Using the Select Tool to create a rough rectangle that highlights the geographic areas most likely to have Lake Superior Agates
Now that the units of interest are selected, right-click on the 'Surficial_materials' layer and select Save As. In the context menu, select ESRI Shapefile as the file type, give the file a name, and make sure to check Save only selected features. The resultant file, colored randomly by
UNIT_NAME, should look something like this:
Once the data set is whittled down spatially, it becomes much easier to work with. We can begin to consider the individual units and determine how likely each is to contain agates. To see what units remain in our geographic selection, simply expand the layer in the Layers Panel. This acts as a makeshift legend for the map and lists the different classifications of the units being differentiated.
Most units are differentiated in multiple ways - first by deposit type, then by sediment size and deposit thickness. The thickness is not critical in terms of finding agates, but the sediment size is quite useful. In general, silts (Eolian deposits) and the fine sands of proglacial outwash are unlikely to contain gravel-sized agates.
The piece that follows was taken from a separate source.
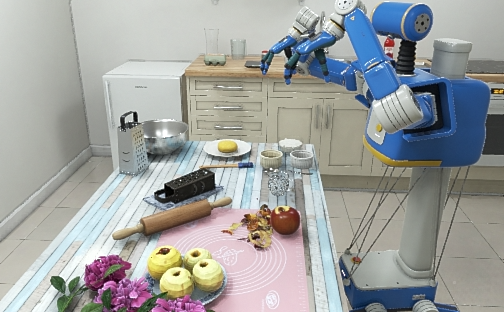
Likewise, soil derived from bedrock (residual materials, colluvium) will only contain agates if the local bedrock contains them. Clay-rich deposits like lacustrine, organic muck, and many glacial tills are not the most ideal place to find gravel, but the high energy environment of a glacier can move sediment of all sizes. The best place to look for gravels is in coarse-grained sediment such as alluvial deposits, glaciofluvial outwash, and certain tills that are near the source bedrock. By simply turning off the undesirable units in the Layer Panel, we can start to generate a refined agate map.
A final step in optimizing this data is to apply a meaningful color scheme to the polygons. I opted to manually color the remaining units based on the grain size of the deposits and energy of the depositional environments, but a color ramp could also be created or applied as an alternate solution.
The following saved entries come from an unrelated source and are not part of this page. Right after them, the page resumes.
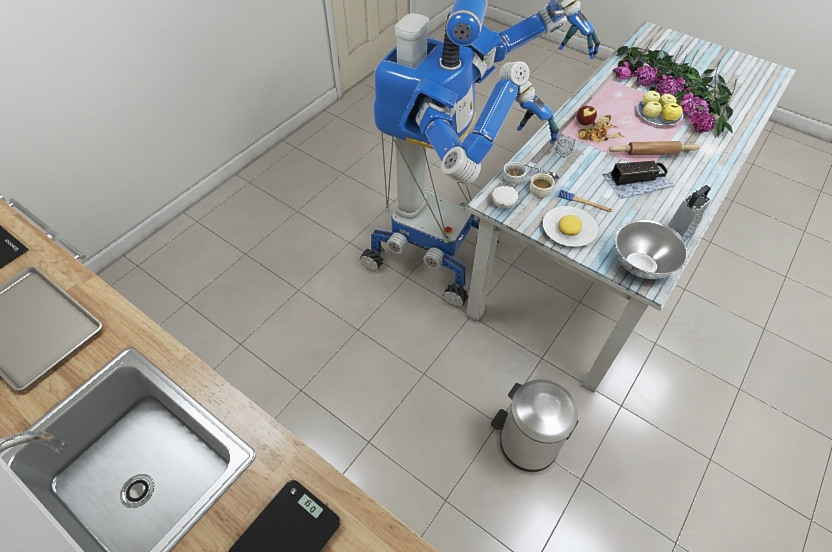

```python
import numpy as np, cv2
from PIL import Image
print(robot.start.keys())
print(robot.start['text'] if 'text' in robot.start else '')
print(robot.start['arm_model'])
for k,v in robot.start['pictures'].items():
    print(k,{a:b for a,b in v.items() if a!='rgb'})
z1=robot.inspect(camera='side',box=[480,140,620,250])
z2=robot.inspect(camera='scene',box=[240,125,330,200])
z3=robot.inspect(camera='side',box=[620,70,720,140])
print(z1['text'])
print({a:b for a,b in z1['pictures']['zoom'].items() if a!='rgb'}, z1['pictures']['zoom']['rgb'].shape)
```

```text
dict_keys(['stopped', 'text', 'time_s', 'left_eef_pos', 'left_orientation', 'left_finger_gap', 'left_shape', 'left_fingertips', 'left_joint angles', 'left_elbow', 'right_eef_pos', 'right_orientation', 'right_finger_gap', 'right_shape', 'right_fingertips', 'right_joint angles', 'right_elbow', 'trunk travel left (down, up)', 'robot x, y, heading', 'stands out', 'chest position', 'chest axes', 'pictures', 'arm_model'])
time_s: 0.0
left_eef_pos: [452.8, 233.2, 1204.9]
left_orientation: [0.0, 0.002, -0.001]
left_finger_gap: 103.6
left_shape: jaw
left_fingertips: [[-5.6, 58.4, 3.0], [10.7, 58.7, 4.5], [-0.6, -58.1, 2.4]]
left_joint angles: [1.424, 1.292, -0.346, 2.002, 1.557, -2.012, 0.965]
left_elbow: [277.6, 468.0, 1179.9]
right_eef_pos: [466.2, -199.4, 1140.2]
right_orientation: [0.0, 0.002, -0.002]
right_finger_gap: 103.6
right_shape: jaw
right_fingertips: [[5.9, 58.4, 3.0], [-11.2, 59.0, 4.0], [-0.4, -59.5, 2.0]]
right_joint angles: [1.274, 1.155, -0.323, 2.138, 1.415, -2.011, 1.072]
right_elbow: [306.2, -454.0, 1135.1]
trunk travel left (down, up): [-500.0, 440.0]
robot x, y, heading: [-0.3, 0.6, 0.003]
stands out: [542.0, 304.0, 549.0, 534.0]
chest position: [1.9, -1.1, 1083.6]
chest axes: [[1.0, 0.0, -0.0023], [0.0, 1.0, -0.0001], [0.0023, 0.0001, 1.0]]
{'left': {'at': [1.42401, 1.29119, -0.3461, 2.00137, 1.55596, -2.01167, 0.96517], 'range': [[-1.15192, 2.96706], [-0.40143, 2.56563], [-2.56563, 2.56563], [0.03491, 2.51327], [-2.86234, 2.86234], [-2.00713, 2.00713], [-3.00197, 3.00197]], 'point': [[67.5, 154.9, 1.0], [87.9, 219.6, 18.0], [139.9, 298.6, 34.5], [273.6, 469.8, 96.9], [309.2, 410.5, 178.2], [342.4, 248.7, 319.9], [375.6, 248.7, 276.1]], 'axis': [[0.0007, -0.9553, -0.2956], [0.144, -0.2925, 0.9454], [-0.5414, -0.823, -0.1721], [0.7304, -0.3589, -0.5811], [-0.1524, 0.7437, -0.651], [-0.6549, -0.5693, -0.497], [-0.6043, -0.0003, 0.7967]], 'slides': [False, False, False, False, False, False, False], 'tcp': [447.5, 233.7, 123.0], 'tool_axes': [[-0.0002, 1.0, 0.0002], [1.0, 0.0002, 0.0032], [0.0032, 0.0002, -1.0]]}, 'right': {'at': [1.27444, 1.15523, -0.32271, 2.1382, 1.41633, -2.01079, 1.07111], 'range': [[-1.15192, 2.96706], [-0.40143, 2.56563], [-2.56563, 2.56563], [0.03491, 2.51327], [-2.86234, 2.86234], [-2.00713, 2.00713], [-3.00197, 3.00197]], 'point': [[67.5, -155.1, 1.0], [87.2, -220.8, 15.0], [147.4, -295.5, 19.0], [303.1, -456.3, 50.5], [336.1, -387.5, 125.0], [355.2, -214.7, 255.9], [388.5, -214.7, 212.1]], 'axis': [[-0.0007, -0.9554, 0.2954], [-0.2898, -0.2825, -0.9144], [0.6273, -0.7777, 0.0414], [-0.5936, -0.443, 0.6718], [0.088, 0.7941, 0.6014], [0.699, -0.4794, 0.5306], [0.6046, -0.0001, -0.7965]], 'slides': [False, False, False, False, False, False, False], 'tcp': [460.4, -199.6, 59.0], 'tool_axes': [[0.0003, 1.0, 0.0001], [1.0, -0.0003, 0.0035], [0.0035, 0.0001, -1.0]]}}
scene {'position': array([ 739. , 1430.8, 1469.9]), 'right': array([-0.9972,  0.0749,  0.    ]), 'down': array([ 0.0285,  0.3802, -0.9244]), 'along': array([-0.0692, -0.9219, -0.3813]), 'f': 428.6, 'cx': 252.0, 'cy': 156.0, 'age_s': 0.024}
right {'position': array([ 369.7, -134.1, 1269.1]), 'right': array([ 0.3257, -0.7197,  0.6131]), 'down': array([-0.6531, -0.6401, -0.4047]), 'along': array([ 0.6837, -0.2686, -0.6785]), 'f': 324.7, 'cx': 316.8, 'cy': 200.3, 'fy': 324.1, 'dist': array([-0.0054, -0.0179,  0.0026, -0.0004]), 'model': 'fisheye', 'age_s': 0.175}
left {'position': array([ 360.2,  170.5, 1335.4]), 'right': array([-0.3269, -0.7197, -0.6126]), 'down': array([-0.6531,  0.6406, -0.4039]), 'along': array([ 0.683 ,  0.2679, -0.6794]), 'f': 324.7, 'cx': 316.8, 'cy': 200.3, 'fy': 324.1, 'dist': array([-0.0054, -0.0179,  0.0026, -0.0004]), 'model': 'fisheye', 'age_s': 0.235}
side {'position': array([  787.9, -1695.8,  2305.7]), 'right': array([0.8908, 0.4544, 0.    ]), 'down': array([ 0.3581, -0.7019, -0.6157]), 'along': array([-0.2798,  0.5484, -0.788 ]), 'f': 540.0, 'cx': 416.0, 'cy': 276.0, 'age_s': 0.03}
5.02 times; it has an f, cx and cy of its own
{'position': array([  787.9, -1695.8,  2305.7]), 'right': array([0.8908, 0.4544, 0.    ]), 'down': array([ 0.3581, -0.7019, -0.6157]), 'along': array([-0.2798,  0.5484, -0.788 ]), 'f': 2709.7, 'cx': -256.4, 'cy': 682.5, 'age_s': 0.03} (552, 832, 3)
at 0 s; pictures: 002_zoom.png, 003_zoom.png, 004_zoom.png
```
Areas with the coarsest sediment and therefore highest probability of finding gravels are highlighted in reds and oranges, while the cooler colors are less ideal. Keep in mind that we have already eliminated the least probable units from the data set, so even cooler colored units have a good chance of containing agates.
The above figure is my best attempt at creating a Lake Superior Agate hunting map using the 1:5,000,000 data. As discussed in the first article in this series, the glacial history that exposed Lake Superior Agates is complex. Unfortunately, this data has no indication of the glacial lobe associated with deposits beyond glacial stages, so we must rely on a spatial estimate. The last article established that the most probable locations to find Lake Superior Agates are in Superior Lobe deposits, which tend to be found in near the Lake Superior basin in Eastern Minnesota, Northern Michigan, and Wisconsin.
Magnified color-coded map showing the areas and deposits most likely to contain Lake Superior Agates based on the 1:5,000,000 data. Basemap by OSM
The above graphics provide a first-attempt at locating the most probable locations to look for Lake Superior Agates. There are some obvious setbacks to this data, including the coarse scale and broadly lumped attributes. Nevertheless, I can verify that the map has correctly highlighted some locations in Minnesota that are known to produce agates. While this data can provide some useful insights, these limitations leave some definite room for improvement. The best way to create a better map is to locate better data. Each state has varying degrees of funding and personnel dedicated to mapping surficial deposits, but they all have state-level data available at a better scale than the data set utilized in this article.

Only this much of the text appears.